The French Dispatch

It began as a holiday. Arthur Howitzer Jr., a college freshman, eager to escape a bright future on the Great Plains, convinced his father, proprietor of the Liberty Kansas Evening Sun, to fund his transatlantic passage as an educational opportunity to learn the family business through the production of a series of travelogue columns to be published for local readers in the Sunday Picnic magazine … Over the next ten years, he assembled a team of the best expatriate journalists of his time and transformed Picnic into The French Dispatch, a factual weekly report on … world politics, the arts – high and low – fashion, fancy cuisine, fine drink … He brought the world to Kansas.

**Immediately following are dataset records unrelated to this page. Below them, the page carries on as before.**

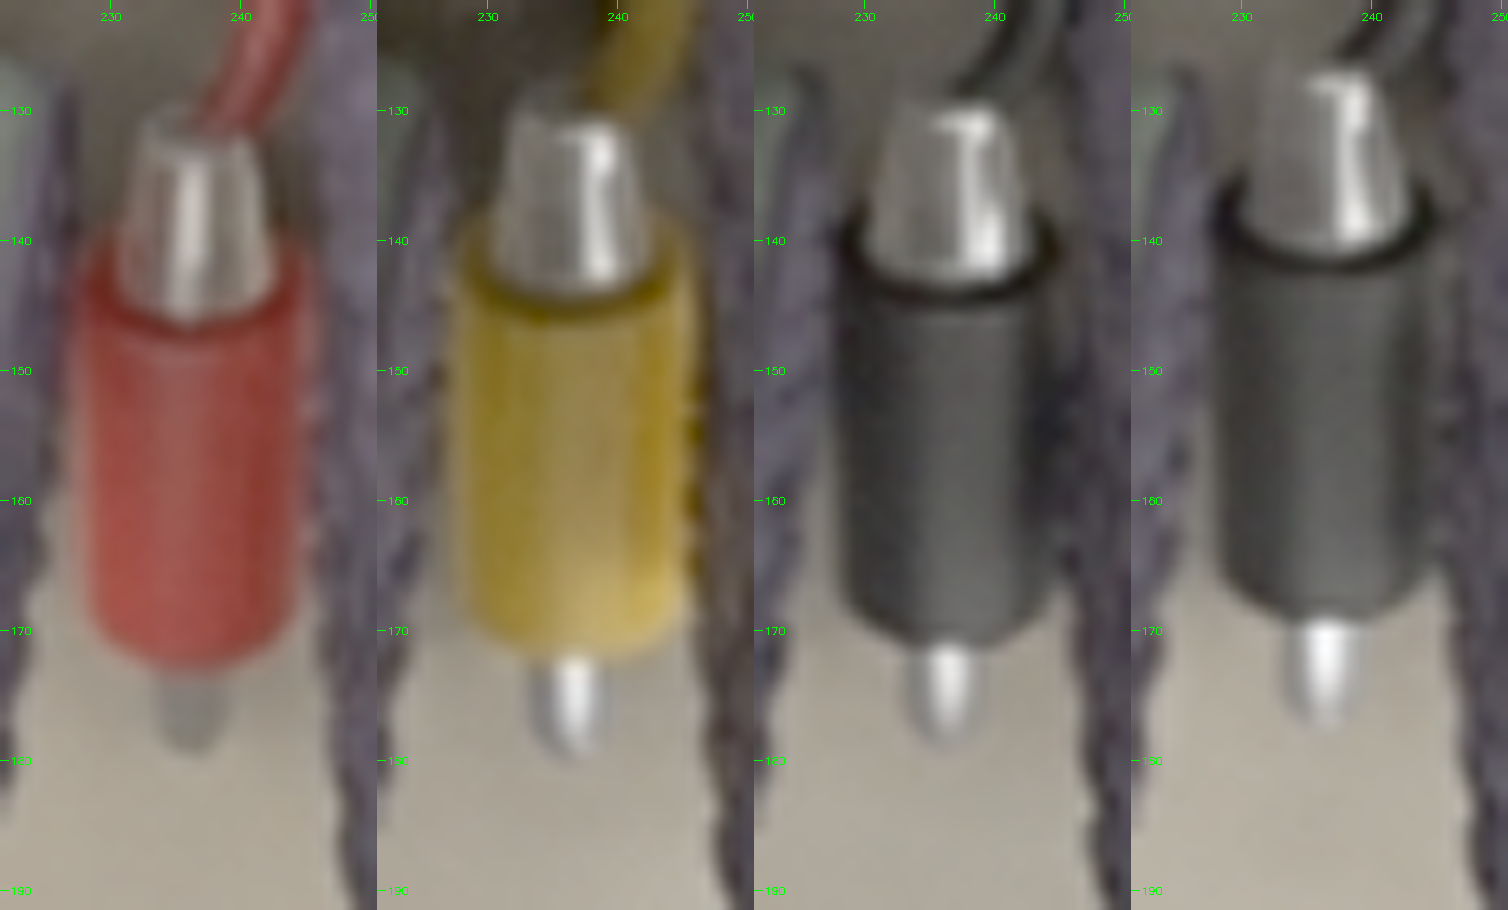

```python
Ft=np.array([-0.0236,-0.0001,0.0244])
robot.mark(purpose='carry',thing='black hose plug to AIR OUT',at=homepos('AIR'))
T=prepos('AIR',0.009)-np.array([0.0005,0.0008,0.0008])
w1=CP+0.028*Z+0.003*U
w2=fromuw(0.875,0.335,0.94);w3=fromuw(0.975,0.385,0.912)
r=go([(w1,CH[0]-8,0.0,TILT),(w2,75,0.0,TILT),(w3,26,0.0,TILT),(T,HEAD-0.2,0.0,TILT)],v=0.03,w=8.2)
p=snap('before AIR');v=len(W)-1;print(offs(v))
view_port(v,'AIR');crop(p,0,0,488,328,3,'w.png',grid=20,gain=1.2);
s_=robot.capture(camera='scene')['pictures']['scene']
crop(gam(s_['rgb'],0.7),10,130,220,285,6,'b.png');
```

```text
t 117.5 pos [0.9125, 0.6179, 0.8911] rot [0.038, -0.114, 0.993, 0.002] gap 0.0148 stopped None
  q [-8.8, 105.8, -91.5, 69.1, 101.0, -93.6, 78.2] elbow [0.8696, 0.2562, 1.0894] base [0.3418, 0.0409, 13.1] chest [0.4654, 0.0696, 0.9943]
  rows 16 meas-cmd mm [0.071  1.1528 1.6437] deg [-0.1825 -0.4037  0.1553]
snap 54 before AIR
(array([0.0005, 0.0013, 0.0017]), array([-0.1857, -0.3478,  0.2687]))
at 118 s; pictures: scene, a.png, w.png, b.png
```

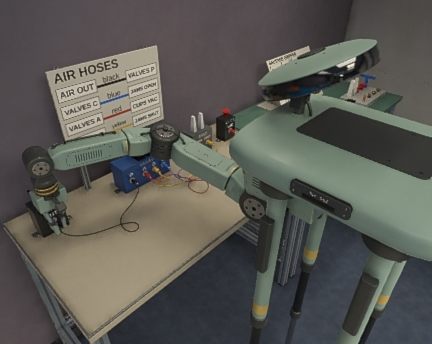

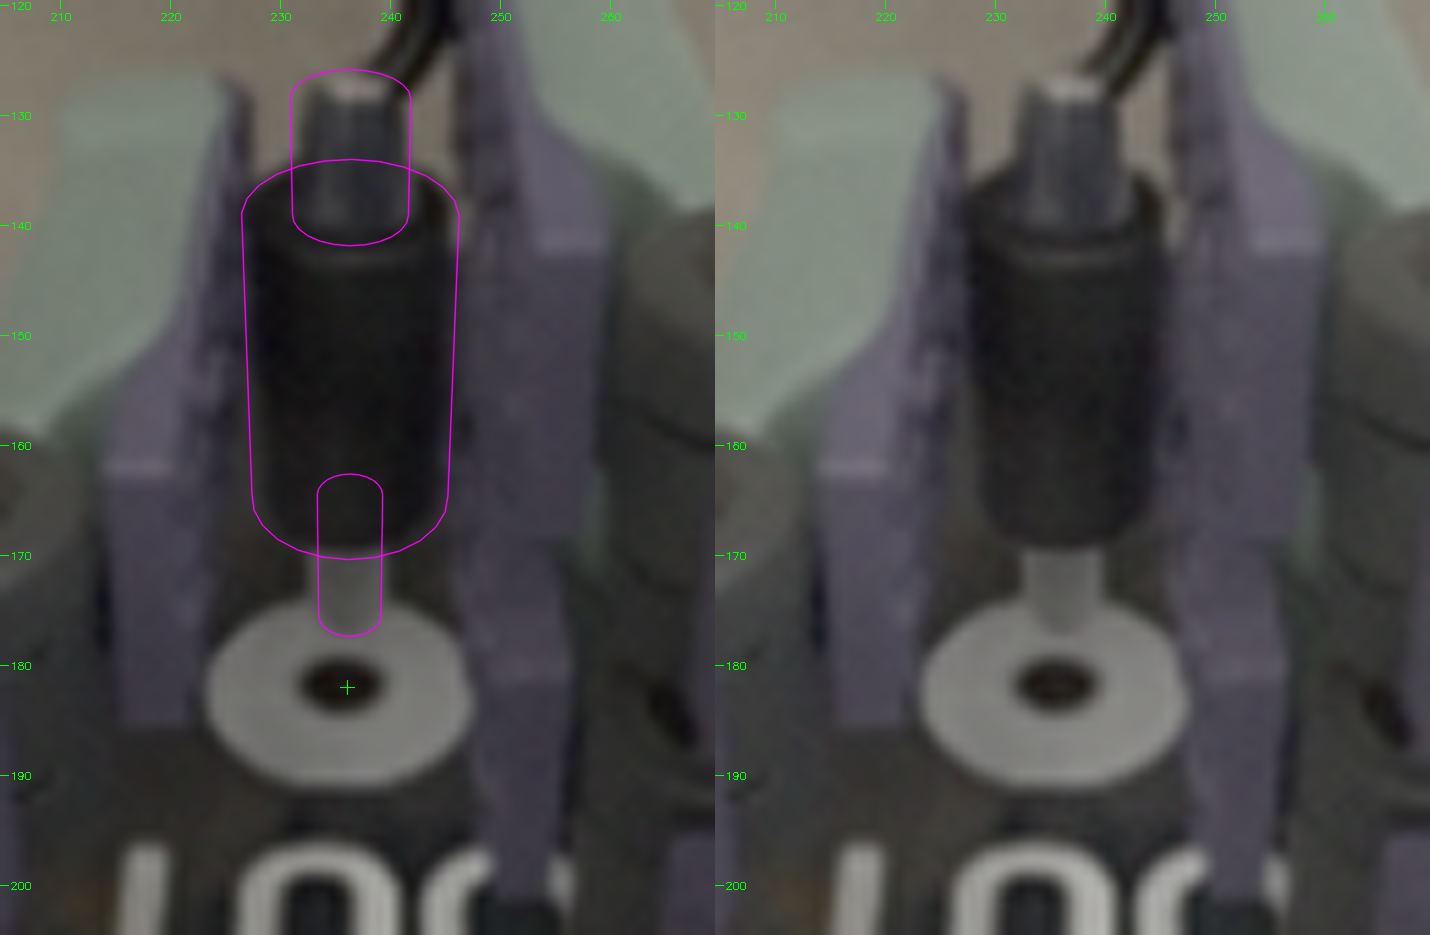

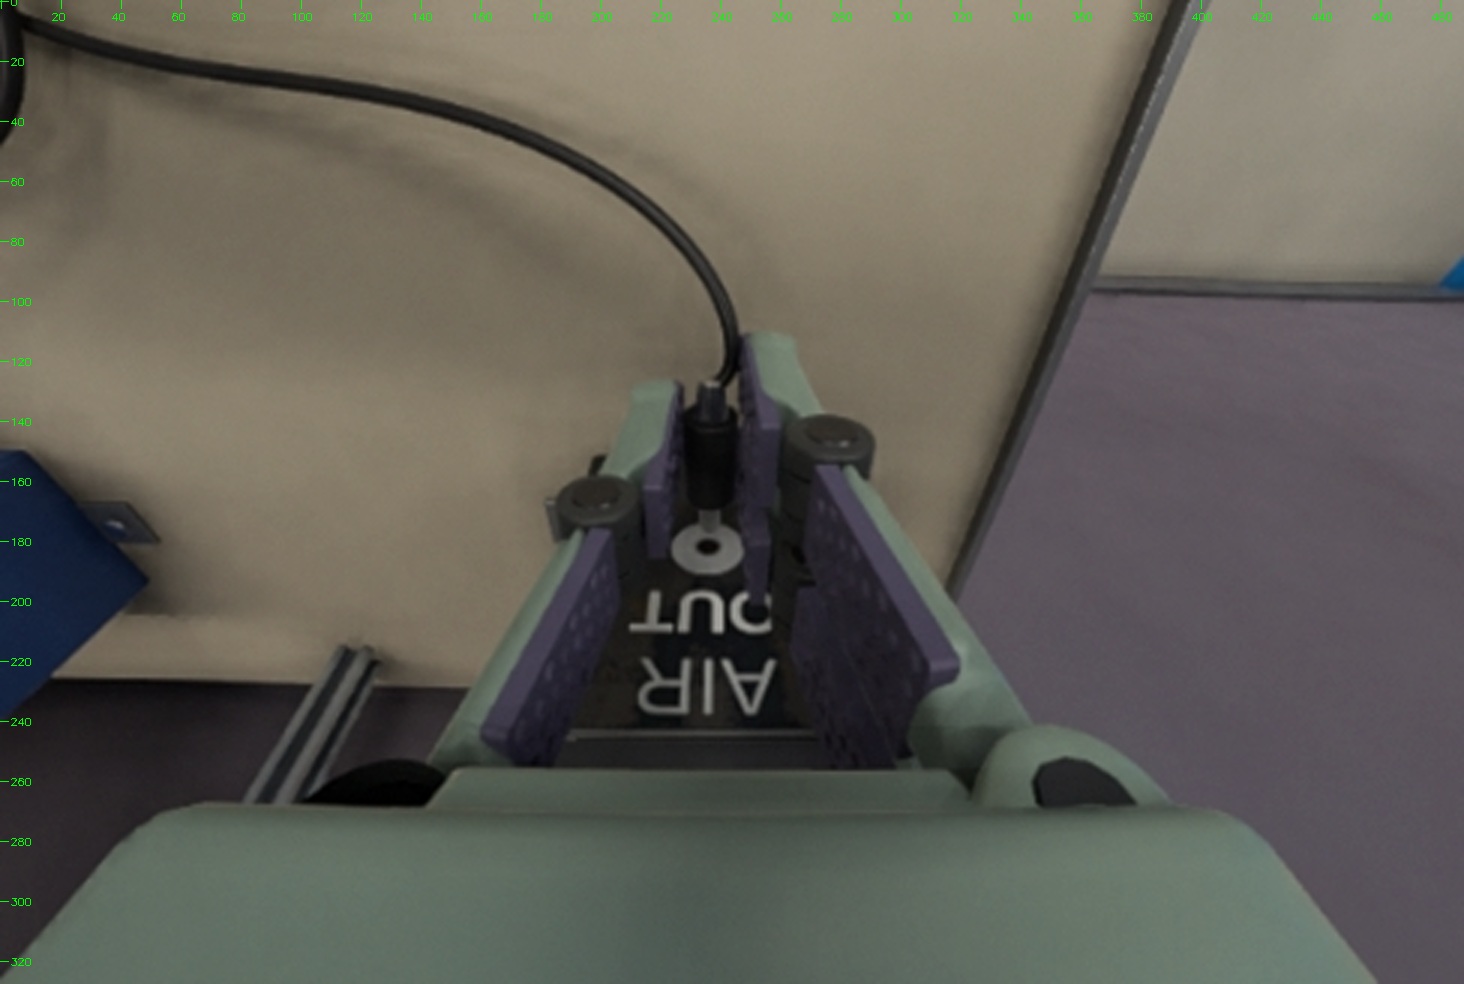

—- Narrator, The French Dispatch

The French Dispatch

I had an hour or two free and decided to watch a streaming movie. I have always enjoyed Wes Anderson’s work so I called up The French Dispatch (recently added to HBO max). And it was an enjoyable film.

I didn’t like it as much as Moonrise Kingdom – which I saw in the theaters, but it’s on a par with some of his other more recent work. For me, the judgement of a film like this – one that is obviously very stylized and springs from the unique mind of the director – is if I gave a shit about the characters. I really cared about the folks, especially the young couple, in Moonrise Kingdom. In The French Dispatch… not so much.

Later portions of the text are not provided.